The “Parfait di mandorle” is a sort of traditional Sicilian ‘semifreddo’, literally ‘half-frozen’ dessert. Nowadays you can find it in every good restaurant in Sicily. However, I have never had one better than the one prepared by my mother. Challenges are welcome.
They say that this dessert was invented in the 1960s by two brothers, the Cascinos, for their restaurant “La Botte” in Monreale, a small village placed at the top of the mountain next to Palermo with one of the most beautiful and decorated churches ever. You cannot leave Palermo without visiting the Duomo di Monreale. Here is a picture to tempt you and yes, that is gold.
I only found out that parfait is a Sicilian dessert when I was 17 years old, after talking with French friends that were totally unaware of such a French-sounding delicacy.
Actually, the use of almonds for a cold dessert should raise some doubts that it was invented in a hotter and almond-addicted place. Although it is a cold dessert, now it is served all year round.
The almond parfait is my Proust’s madeleine as it reminds me of summer holidays. As a teenager I used to open the refrigerator and have some spoons during hot afternoons, when everyone else at home was having a nap, surrendering to the unbearable hot summer days. In such a quiet atmosphere, this delicate semifreddo melts in the mouth while you see the sand brought and moved around by the hot Sirocco wind out of the window.
This special dessert requires a very low level of cooking skills and techniques but for an optimal result, you need one or two days to prepare the ingredients and let the dessert set in the refrigerator.
If you want to impress six to eight beloved persons, you will need the following ingredients.
For caramelised almonds:
- 200 grams of almonds, cut in small pieces. Believe it or not, in my family we still hand-cut each almond in 4-5 smaller pieces that are sufficiently big for your teeth. You should really trust your blender if you want to avoid the manual job.
- 120 grams of sugar
- 30 grams of butter
- 2 tablespoon of water
For the dessert:
- vanilla flavouring; in Italy using the artificial version, “vanillina”, is still common sadly.

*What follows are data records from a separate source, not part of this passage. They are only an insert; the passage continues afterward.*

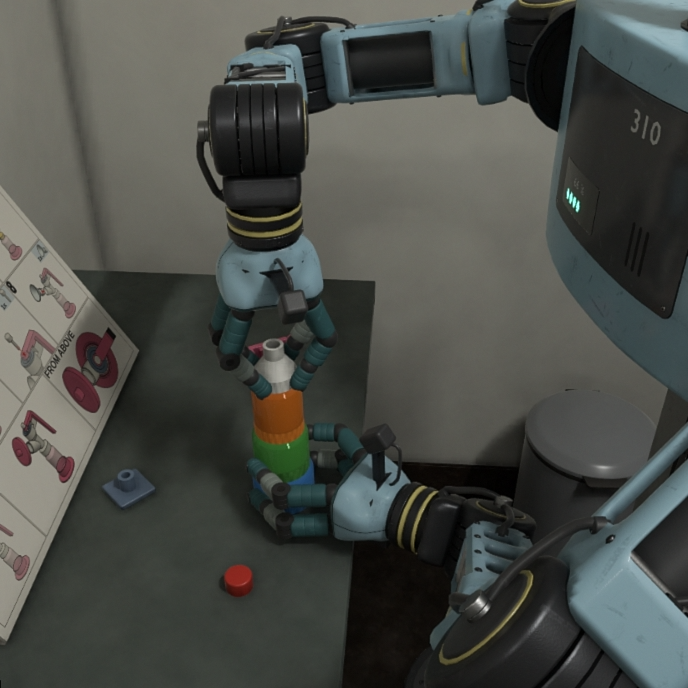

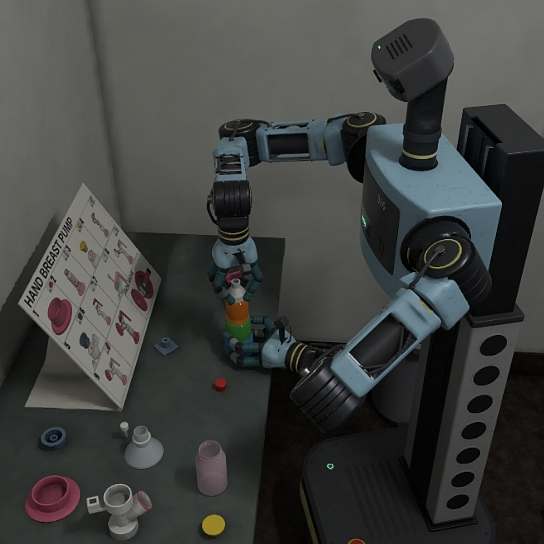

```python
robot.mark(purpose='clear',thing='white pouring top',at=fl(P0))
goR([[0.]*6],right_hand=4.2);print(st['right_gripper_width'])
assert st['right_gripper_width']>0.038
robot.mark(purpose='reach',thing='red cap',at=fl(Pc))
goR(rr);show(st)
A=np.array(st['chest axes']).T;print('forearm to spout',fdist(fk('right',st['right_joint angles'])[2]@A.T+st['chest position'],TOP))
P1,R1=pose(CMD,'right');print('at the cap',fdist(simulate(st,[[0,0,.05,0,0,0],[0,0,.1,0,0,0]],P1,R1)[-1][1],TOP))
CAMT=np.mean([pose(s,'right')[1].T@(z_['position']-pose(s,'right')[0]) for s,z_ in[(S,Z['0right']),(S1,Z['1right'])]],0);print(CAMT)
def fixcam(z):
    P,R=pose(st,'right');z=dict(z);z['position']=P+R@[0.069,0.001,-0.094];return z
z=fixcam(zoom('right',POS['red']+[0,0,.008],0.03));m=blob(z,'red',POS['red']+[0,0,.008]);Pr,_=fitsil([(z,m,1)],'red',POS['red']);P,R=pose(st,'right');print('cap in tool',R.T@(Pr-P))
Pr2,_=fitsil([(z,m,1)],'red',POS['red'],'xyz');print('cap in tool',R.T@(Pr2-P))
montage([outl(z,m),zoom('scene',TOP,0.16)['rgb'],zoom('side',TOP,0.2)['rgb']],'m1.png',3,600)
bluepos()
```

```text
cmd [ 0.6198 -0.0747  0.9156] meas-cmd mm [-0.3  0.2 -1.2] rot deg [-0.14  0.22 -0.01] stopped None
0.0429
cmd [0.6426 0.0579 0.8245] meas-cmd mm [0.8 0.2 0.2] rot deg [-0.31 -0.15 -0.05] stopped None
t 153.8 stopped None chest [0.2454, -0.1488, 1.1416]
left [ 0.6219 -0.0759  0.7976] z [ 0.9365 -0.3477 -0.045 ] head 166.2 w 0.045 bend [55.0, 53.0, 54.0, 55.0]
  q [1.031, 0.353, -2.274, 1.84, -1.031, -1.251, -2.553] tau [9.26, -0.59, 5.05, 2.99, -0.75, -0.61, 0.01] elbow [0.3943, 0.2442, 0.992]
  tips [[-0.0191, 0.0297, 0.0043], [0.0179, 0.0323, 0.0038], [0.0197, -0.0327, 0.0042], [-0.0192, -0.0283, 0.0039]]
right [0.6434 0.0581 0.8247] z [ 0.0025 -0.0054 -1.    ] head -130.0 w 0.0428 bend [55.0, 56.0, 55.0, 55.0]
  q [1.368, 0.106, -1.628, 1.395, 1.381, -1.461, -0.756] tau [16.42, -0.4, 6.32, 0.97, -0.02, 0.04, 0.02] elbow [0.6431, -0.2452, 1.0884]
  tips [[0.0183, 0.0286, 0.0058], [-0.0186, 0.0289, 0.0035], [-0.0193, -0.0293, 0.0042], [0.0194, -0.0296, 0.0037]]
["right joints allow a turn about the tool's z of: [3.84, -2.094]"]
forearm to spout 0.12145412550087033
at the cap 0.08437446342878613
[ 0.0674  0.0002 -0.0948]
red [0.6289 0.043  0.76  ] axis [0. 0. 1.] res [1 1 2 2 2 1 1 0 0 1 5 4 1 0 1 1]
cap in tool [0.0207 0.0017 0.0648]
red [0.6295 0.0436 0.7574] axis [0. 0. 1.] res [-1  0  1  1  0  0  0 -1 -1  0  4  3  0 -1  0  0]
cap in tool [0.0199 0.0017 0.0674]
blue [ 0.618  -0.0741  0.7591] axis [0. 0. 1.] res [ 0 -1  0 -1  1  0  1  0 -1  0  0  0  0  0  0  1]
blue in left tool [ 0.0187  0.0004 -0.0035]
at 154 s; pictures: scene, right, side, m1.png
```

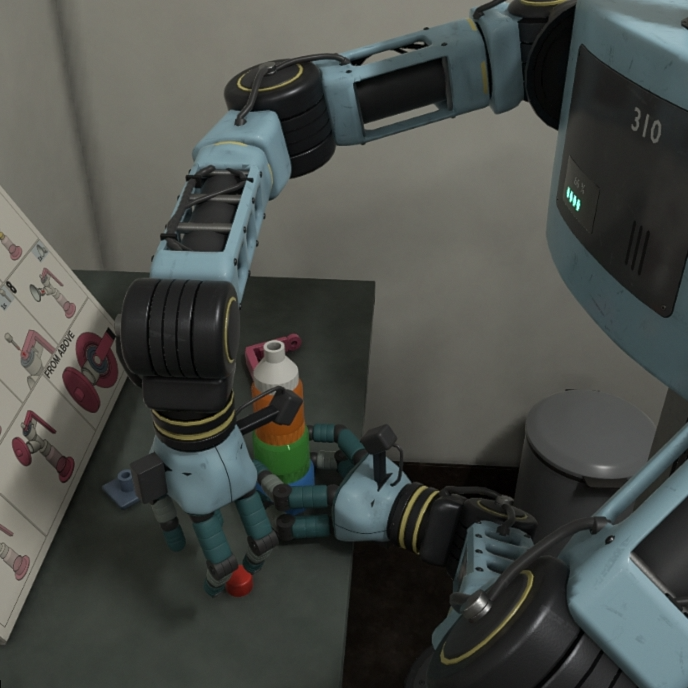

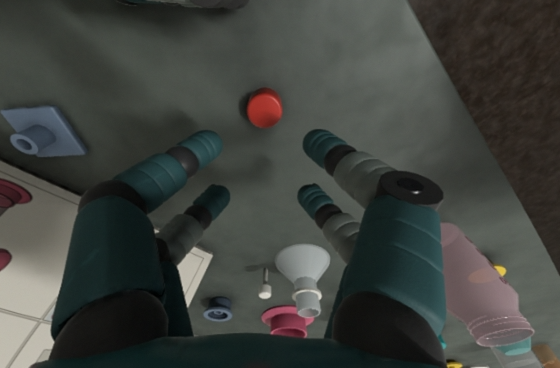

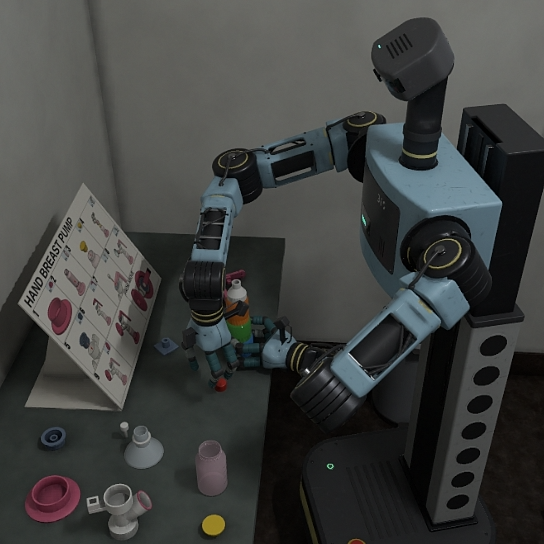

- a tablespoon of spirit, such as Rum or Marsala; my mum recommends Cointreau for the orange flavour.
- 3 eggs, extremely fresh; start thinking to farm hens for better results.
- 250 grams of caster sugar; although I prefer the Muscovado, in this case the common white sugar should fit better with the final delicate taste of this dessert.
- 500 ml of (maybe double but for sure fresh and cold) cream; in Italy there is not the option for single or double, but for an unforgettable experience go for the double cream.
- Three medium-size bowls and a whisk that have been previously left in the refrigerator for few hours.
- Tin; the long one used for plumcakes if perfect, otherwise any other container that can be placed in the refrigerator is fine. The result will differ for the thickness of your slices.
Planning a night in front of the TV or chatting with your best friend at home? Well, it is the ideal moment to hand-cut the almonds and if you cant stop talking, continue in the kitchen, while you caramelise the almond bits. Stir the almonds bits in a very hot pan and when you can smell the toasted flavour add the sugar, the butter and 2 tablespoons of water. When caramelised but hopefully not burnt, leave the almonds to cool down on your marble kitchen top… well, or on top of baking paper and eventually store in a plastic container (even in a plastic bag) until the moment you decide that it’s time for preparing the parfait.
Preparing the parfait may take about 30 minutes or up to an hour the first times. But before starting, be sure that there is space in the refrigerator and 8 hours before eating it.
Start preparing the container. Put some cling film inside the tin and stir a handful of caramelised almonds at the bottom. I found this picture on the internet to give you an idea and to spoil a bit the result.
Whip the yolks together with the sugar until they become becomes very pale and creamy.
In another bowl beat the whites until stiff. Brave enough? Upside down the bowl and if you did a good job, the whipped whites will stick to the bowl… otherwise, clean the floor and start again.
Then whip the cream in the third (cold) bowl with the (cold) whisk. Once the cream is whipped enough to be fluffy and stiff, stir in first the whipped whites and mix with upwards movements, otherwise the trapped air will flow away and the mixture will deflate. When the mixture is even, stir in the whipped yolks, the vanilla flavouring, the spirit and mix at the same way. Have a taste and adjust with more vanilla and spirit if you like. In Italy, you know, we quite like delicate flavours, but make as many trials until you get to your ideal version.
Add the rest (and hopefully still the majority if you have not been tempted to eat them all) caramelised almond bits and stir again.
Finally put the mixture in the tin (the one with the cling film and the almonds at the bottom) and refrigerate for about 6-8 hours before eating and if you can resist even for days.
Want to impress your guests? Take out the tin from the refrigerator about 15-20 minutes before serving. In the meantime, make the last and most lascivious effort by melting some dark chocolate with some cream or butter using the bain-marie technique or in the microwave.
Serve the slices of the parfait and pour some melted chocolate on top. Enjoy.